On 4/13/2013 7:13 AM, spudboy...@aol.com wrote:
Rather then just the Liege study, let us look to November, when Dr. Sam Parnia, releases his research on the AWARE project. He has a partial sumary of this study in his new book, Erasing Death (US) or The Lazarus Effect (UK). Same book different titles. Parnia's AWARE study involves 25 hospital emergency rooms, in which signs or messages are place in odd places, that face upwards, to determine if out of body sensing is valid? A patient seeing a 5-pointed star with a daisy printed next to it, that has been placed 3 metre's above the emergency room floors might be an example of what Parnia has done. If no patient was able to see what was on the sign, then that tells us something.


Five years and no positive result.


Parnia's medical speciality is cardiology annd ressucitation. The main thrust of his research is not primarilly, NDE's but his focus is using techniques like cold treatments to preserve body and neural tissue. Parnia complains that depending on which emergency room physicians use cold revival techniques, and which do not, will effect the chances of survivability and recovery of the patient. Fore example, Dr.

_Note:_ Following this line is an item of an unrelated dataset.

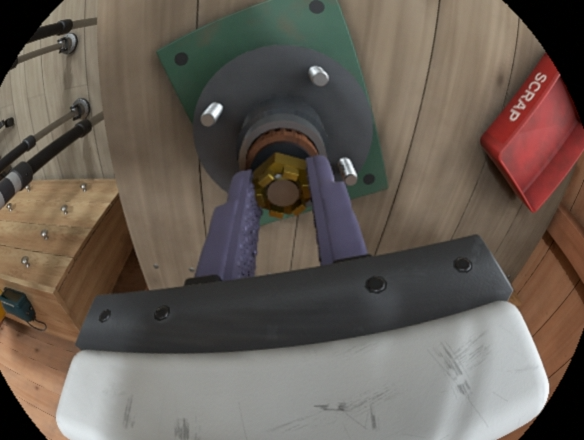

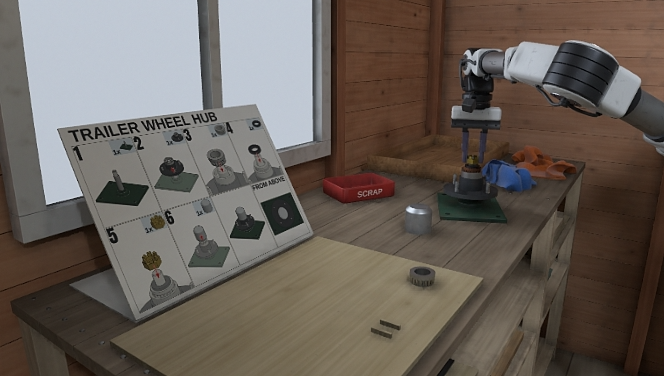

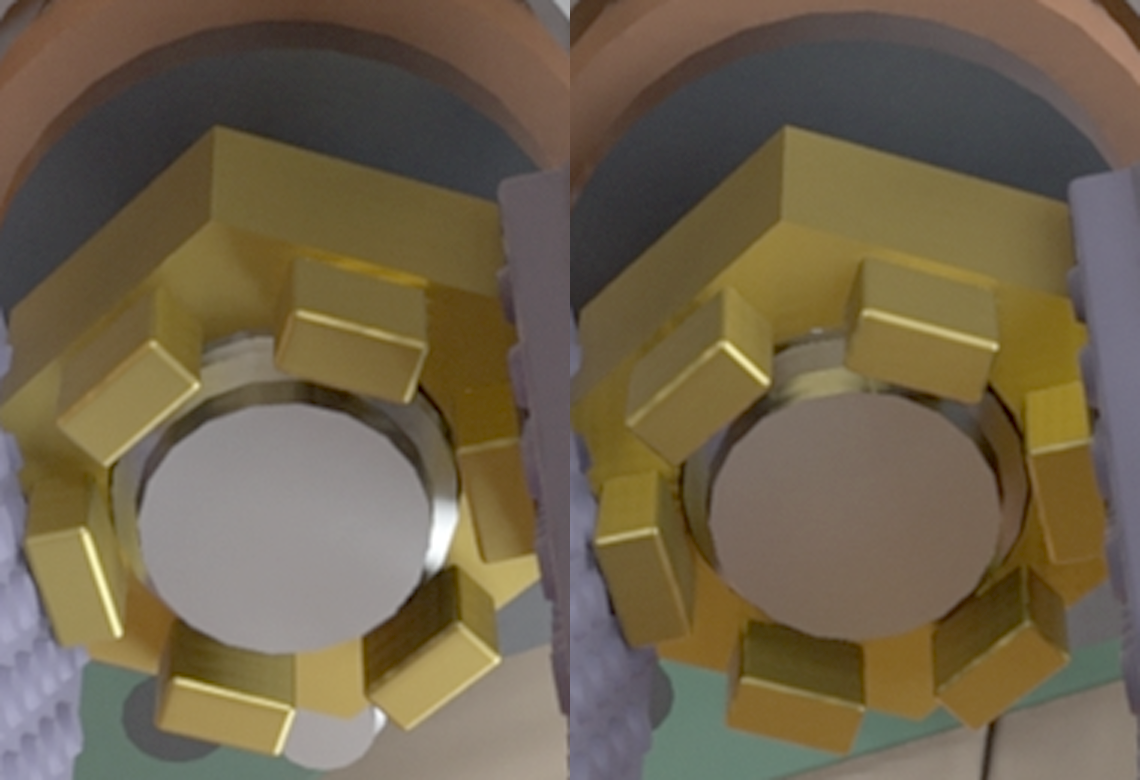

Parnia says that in the US, Seattle is the place to be, for cardiological issues, because in Seattle, hospitals are well-versed and trained in cold revival techniques-cooling the heart, cooling the brain, whatever? The NDE aspect is a possibly significant side benefit to ressucitation research. What do I expect? I am not sure, although the opponents of the Liege study haven't yet come up with the "vividity" explanation, versus dreams, hallucinations, and drug trips. In other words, you can lose the cognitve regions of your brain, if you imbibe some bad, blotter acid, and not be able to recognize your imagination, a visual image, a memory, from every day life. One simply believes what one hears and see's. The vivid NDE stuff seems somehow different, whatever it's origin. Is there a neuro-chemical mechanism that kicks in with super vivid hallucinations? Hard to understand the neural mechanism for this. When you've lost blood, do you produce a lot of serotonin, or endorphins? What evolution basis causes this, if that is our explanation. How did it become a successful trait that permitted wounded or damaged animals, to survive,

What makes you think it helps them survive?

and thus, mate, and therefore, go on to have offspring with this trait? Nature, red in tooth and claw, would likely have accidently evolved to elininate, such damaged animals. So what gives?

No every trait is driven by natural selection. So long as it is not sufficiently contrary to reproductive success it may be carried along in a population.